Ergonomists know every detail about how we interact with our tools. Frederick Winslow Taylor who earned a degree in mechanical engineering by correspondence at Stevens Institute of Technology, pioneered the “Scientific Management” method to find the optimum method for carrying out pretty much any job. During WWII, a young lieutenant named Alphonse Chapanis eliminated most “pilot error” by de-confusing airplane controls.
In about 1973, a fellow on my pit crew installed the shift linkage backwards on the race car. I went out and shifted from third gear to first when I thought I was grabbing fourth. Surprised pretty much everyone including the engine builder when that about stood the car on its nose.
“A good driver should be able to adjust,” he said.
No. A good driver should be able to concentrate on pointing the car, not on where the next gear might be this week.
Big consumer companies employ most of the (working) ergonomists in the universe. Heck, I’d bet a doughnut that two or three of them work for Microsoft. Why are these consumer companies so blind to the way we accomplish everyday tasks? Why do they want us to keep adjusting to different shift linkages?
Liz Arden mentioned this morning that Google has changed its Latitudinal Check In so she can’t just poke a button on her desktop any more.

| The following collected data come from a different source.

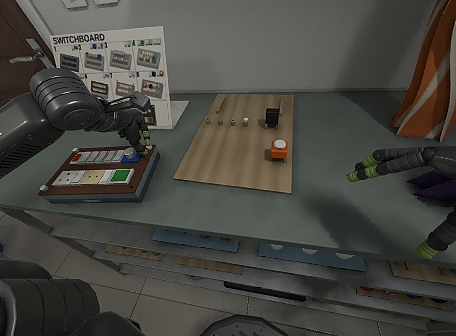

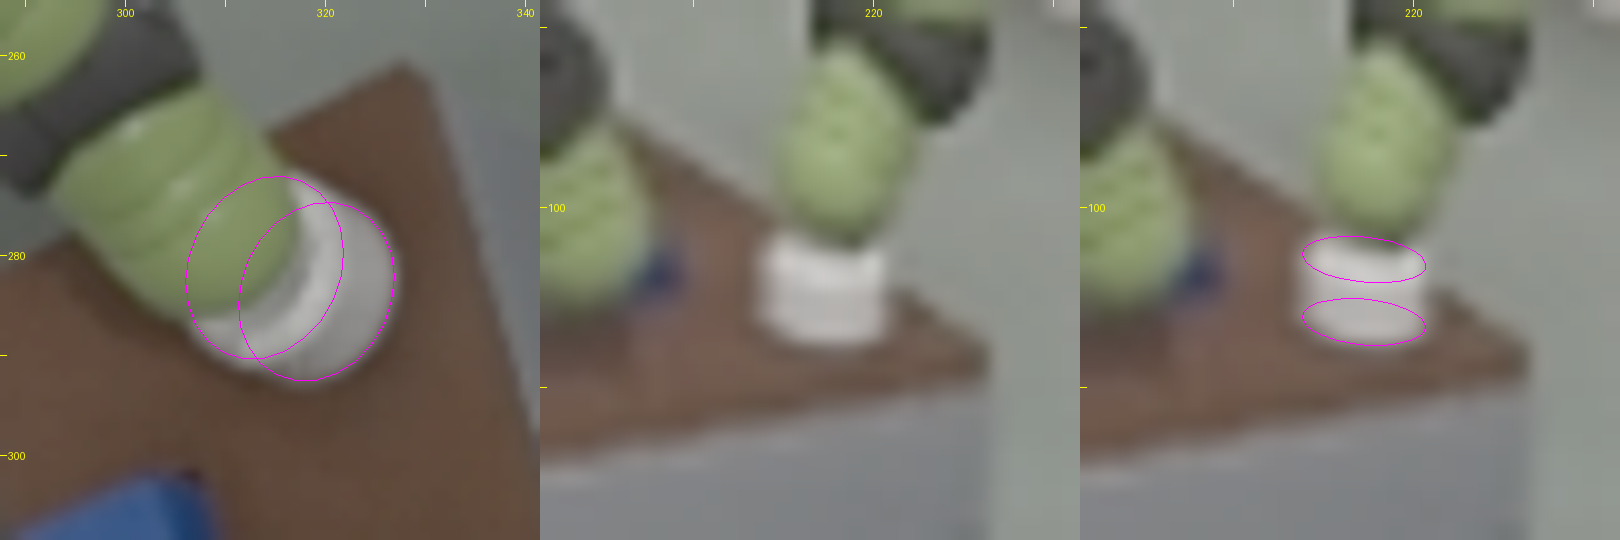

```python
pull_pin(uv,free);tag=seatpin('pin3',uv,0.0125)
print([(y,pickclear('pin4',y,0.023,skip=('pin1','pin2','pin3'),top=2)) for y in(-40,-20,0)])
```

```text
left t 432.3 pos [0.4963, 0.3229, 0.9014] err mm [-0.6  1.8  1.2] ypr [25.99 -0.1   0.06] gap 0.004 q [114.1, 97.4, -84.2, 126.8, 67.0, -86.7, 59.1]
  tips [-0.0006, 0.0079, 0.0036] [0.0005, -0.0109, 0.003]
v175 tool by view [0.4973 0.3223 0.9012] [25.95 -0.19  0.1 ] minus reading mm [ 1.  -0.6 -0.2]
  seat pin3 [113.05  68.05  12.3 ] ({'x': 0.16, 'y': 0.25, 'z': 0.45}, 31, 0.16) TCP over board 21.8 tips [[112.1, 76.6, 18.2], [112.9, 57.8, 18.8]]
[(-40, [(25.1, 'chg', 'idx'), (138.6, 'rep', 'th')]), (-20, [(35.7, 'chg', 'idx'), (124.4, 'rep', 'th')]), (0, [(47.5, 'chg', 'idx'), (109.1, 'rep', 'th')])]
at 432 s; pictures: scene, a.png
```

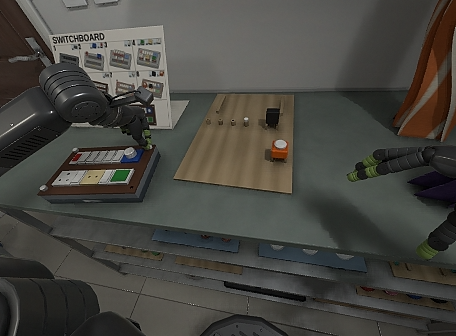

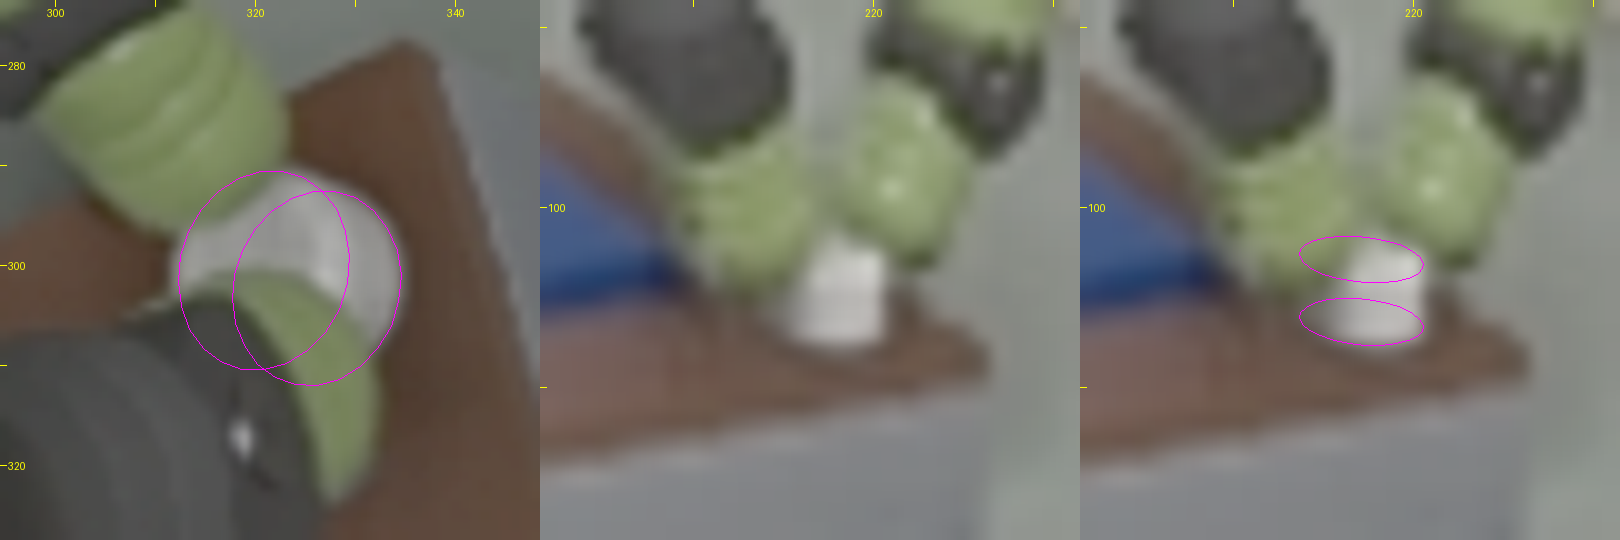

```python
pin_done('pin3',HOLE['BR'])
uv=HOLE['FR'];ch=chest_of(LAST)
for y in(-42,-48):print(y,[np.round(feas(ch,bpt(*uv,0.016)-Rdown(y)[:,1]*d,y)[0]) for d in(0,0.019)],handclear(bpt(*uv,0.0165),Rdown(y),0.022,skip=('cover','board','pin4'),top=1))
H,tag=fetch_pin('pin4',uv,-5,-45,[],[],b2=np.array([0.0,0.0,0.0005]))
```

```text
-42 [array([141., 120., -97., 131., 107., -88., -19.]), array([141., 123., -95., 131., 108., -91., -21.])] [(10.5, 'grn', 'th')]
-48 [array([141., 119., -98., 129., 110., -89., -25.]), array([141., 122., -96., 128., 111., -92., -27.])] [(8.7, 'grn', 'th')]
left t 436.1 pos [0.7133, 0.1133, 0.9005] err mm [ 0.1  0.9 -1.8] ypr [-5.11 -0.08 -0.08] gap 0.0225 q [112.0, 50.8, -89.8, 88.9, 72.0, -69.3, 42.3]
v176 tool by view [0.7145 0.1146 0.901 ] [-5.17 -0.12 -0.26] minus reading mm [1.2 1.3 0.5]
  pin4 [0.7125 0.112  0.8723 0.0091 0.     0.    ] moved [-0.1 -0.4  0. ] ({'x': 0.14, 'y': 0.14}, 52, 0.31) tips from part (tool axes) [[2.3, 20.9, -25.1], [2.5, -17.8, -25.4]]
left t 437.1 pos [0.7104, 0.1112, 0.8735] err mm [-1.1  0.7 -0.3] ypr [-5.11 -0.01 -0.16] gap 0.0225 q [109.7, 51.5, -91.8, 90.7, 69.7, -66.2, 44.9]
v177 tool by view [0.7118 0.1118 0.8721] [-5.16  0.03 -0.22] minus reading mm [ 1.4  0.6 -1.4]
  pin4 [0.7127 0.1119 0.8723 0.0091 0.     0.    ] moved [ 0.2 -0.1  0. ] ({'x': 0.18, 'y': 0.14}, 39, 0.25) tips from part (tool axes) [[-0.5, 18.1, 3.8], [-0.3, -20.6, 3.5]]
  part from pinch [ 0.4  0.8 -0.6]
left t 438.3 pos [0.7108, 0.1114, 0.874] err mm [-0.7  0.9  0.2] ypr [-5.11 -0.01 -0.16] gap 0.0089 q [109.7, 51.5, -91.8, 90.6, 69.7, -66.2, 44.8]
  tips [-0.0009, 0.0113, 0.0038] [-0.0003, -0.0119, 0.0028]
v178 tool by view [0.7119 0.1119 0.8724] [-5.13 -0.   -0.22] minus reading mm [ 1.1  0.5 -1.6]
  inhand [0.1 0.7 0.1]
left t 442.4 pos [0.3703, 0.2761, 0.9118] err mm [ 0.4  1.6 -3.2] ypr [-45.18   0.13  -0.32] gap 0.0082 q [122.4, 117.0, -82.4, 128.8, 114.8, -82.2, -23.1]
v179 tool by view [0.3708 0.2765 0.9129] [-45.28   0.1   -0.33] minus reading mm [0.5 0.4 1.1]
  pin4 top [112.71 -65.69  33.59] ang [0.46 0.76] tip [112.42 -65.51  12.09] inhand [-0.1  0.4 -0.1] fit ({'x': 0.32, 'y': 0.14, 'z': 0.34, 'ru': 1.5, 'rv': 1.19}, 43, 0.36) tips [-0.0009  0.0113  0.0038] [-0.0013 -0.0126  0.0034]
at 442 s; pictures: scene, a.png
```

Not a biggie in the grand scheme of things but it fits the age old question, why did they have to fix something that weren’t broke?
Google had trained us to use their service one way and now they want us to do it some other way for no reason other than that they can.

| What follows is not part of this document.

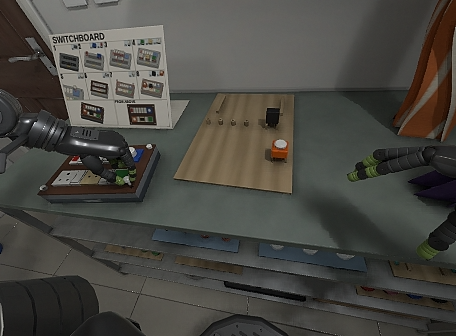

Adrian Kingsley-Hughes wrote three years ago that Windows 7’s changes “suggest … that Microsoft is putting design ahead of usability.” Ya think? Apple afficionados say the same thing about the company Mr. Jobs built on the perfect User Interface. I Googled “Lion annoyances” and came up with about 297,000 results which is far fewer than the 1,540,000 results I found for “Windows 7 annoyances.” An entire industry has had to spring up to publish quick cures and workarounds for the two most “popular” computer operating systems.
Lion changed the three finger salute of Snow Leopard to two fingers, and reserved the three finger gesture for Mission Control. In Windows 7, you can’t tell which programs are actually running on the Taskbar and which are just links since some, like Internet Exploder, add an identical button for every open window and some, like WordPerfect and Dreamweaver, simply change the look of the one button so you know what to push. Microsoft also moved all the files around in Windows 7 so “My Documents” is now just another broken link and your IT department can’t find anything without retraining.

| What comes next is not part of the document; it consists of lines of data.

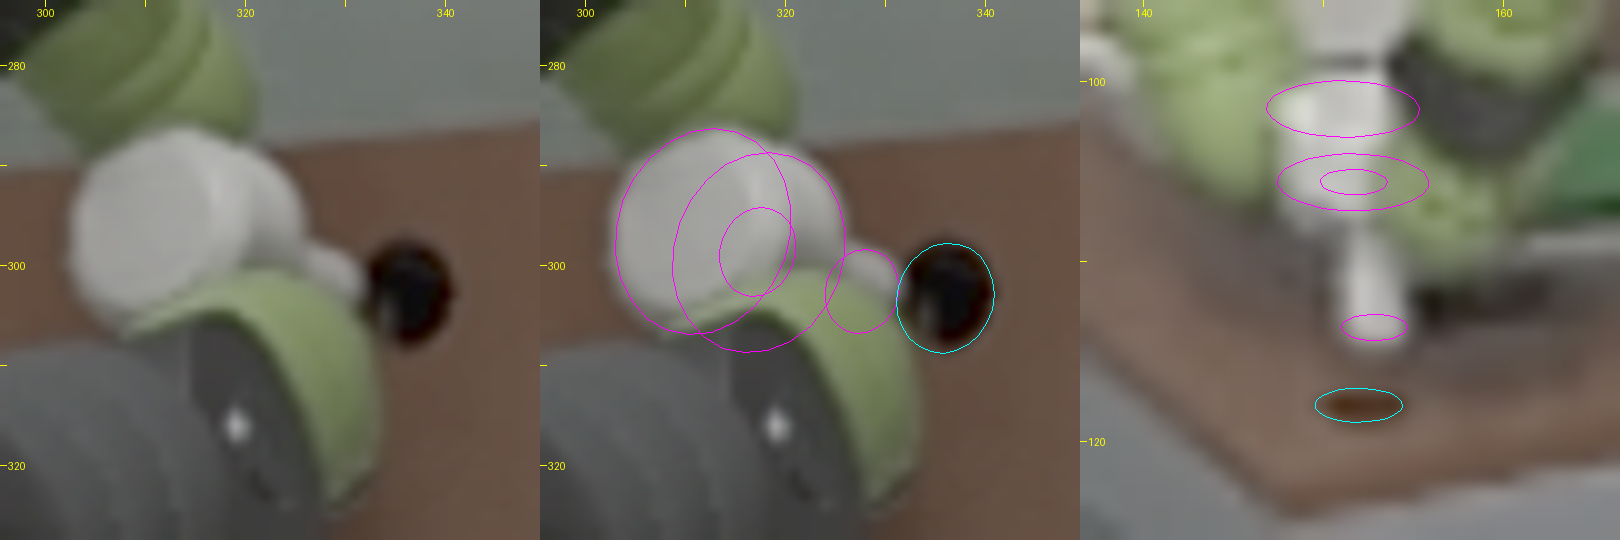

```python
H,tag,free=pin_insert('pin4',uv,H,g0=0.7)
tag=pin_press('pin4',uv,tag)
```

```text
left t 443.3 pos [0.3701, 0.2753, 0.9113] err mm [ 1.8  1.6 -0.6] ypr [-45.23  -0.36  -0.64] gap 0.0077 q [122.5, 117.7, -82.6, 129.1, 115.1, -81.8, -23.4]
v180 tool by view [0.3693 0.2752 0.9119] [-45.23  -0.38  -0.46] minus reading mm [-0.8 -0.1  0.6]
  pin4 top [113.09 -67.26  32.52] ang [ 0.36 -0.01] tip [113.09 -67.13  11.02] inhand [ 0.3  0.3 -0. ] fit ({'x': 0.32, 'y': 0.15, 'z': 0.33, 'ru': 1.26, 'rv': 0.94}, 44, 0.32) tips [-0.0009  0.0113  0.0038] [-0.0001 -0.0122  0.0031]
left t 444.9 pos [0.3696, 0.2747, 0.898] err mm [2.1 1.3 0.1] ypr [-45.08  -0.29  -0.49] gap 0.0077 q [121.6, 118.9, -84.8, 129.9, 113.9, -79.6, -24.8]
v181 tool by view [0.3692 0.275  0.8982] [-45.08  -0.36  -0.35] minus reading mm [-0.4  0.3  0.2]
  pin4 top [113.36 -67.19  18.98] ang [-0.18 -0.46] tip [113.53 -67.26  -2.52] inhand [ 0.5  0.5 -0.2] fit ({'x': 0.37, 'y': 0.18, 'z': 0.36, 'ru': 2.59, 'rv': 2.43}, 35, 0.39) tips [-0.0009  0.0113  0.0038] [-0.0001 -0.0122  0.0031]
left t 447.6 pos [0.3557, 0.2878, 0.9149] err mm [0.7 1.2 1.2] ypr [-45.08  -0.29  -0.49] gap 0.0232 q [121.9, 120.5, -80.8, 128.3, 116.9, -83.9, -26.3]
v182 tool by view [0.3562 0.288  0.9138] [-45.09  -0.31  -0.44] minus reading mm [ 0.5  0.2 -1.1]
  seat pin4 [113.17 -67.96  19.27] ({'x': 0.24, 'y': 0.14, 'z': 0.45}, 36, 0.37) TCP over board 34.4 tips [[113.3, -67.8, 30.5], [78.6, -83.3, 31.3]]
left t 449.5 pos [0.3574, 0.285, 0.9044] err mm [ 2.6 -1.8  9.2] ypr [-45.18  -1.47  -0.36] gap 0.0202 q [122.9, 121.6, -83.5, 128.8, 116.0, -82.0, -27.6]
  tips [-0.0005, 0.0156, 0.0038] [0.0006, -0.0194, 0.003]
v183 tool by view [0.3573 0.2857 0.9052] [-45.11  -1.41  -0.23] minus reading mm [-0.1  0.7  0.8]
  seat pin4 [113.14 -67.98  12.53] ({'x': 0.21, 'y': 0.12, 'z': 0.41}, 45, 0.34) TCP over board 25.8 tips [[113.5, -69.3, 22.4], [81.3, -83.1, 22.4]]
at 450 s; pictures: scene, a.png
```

Microsoft and Apple had trained us to use our computers one way and now they want us to do it some other way for no reason other than that they can.
And who ever heard of pushing “START” to turn off the engine.
Oh. That’s how keyless cars work now, too.
Every time I thought I’d got it made
It seemed the taste was not so sweet
NPR jumped on that bandwagon last week when Science Friday changed its website. “Redesigned with you in mind” is its new banner.
You maybe, but not me. It is now totally buggered.
I don’t subscribe to many podcasts because I don’t necessarily listen to every show and have enough clutter on both my hard drive and my broadband connection to want it filled with stuff I don’t use. SciFri trained me to go to their site to download the segments I want to hear each week. It was fast. It was accurate. It was scientific.
SciFri had trained us to listen one way and now they want us to do it some other way for no reason other than that they can.
Like host Ira Flatow’s approach to Global Warming, the site is no longer fast, nor accurate, nor scientific. In fact, of the two segments I grabbed last week, one had pieces of three with one piece repeated and the other was screwy. [ed. note: see the update from NPR in the Comments section below.]
Airheads.
I can fix this by teaching the companies just one word but I dont work cheap.